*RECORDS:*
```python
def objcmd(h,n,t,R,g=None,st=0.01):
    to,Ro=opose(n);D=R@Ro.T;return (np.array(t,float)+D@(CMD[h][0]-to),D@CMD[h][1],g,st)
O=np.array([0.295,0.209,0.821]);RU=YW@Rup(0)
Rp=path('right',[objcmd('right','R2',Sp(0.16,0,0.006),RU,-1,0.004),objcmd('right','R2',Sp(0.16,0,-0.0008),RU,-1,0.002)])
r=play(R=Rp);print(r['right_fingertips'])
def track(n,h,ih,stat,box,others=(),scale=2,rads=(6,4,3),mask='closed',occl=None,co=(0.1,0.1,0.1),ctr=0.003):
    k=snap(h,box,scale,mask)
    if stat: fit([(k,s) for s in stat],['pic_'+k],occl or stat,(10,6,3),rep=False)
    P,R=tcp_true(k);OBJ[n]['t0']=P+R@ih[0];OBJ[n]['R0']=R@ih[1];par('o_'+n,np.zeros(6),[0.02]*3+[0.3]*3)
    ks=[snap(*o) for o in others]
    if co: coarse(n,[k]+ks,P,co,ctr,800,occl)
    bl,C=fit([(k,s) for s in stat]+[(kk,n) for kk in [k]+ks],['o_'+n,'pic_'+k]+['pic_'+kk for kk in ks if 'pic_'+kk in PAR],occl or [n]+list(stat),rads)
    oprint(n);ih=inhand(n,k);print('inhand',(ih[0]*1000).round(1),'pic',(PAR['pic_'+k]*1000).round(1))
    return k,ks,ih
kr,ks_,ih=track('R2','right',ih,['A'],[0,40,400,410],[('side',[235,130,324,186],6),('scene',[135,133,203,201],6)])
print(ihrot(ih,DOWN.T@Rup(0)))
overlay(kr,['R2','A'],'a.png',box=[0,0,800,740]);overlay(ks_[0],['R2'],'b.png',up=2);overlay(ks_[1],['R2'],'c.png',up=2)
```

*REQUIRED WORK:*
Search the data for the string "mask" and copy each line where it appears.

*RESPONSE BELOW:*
def track(n,h,ih,stat,box,others=(),scale=2,rads=(6,4,3),mask='closed',occl=None,co=(0.1,0.1,0.1),ctr=0.003):
    k=snap(h,box,scale,mask)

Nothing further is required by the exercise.